Dans le chapitre précédent, je vous ai parlé de Lupus, enfin je vous l'ai présenté, maintenant, il faut que je lui donne un peu plus de consistance à vos yeux, non ? Oui ? Rien à foutre ?
Alors, commençons. Lupus est le genre de personnage qui est assez facilement vivable, il ne me demandait pas grand chose, sauf des caresses parfois et un petit sacrifice alimentaire, de la viande, qu'il me demandait de lui lancer. Maintenant que je me rends compte de ce que je faisais, ça revenait à gâcher de la nourriture... mais que voulez-vous ? Je ne savais même pas qu'il n'était pas réel !
Lupus et moi nous amusions en dehors des heures de cours à courir dans les champs derrière la maison par tous temps, sautant, tombant, riant et nous battant comme de petits louveteau. Lorsqu'il marchait sur le béton, j'entendais ses griffes racler, cliqueter, comme des lames et parfois rebondir doucement. J'ai toujours su qu'il était différent, c'était, pendant longtemps je le crus, mon âme sœur. Ouais, je sais, c'est bizarre de dire qu'un ami imaginaire est une âme sœur, mais c'était mon seul ami et mon plus précieux.
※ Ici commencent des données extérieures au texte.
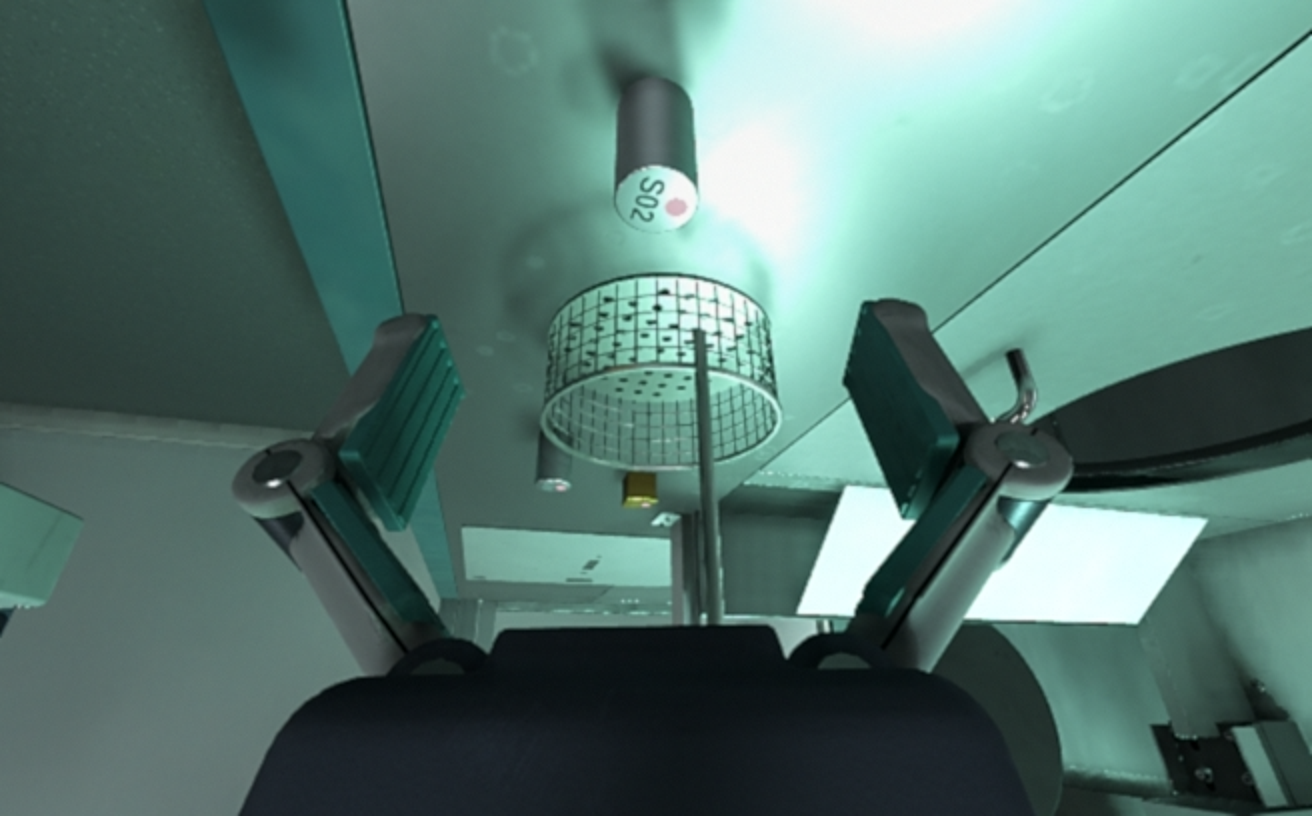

Encore aujourd'hui, je ne me remets pas encore trop de sa disparition, pour moi, c'est comme s'il était encore un peu toujours là, sans que je puisse le voir, l'atteindre, le caresser, jouer avec...
Quand j'étais petite, je rentrais tous les soirs de l'école sur son dos, comme on monterait un cheval bien docile. Pourtant, loin de le considérer comme une monture, c'est souvent lui qui insistait, se sentant fier pour une tierce raison de supporter mon poids d'enfant. Je remarquais aussi qu'il grandissait en même temps que moi pour être toujours de cinq à dix centimètres plus haut que ma taille au garrot.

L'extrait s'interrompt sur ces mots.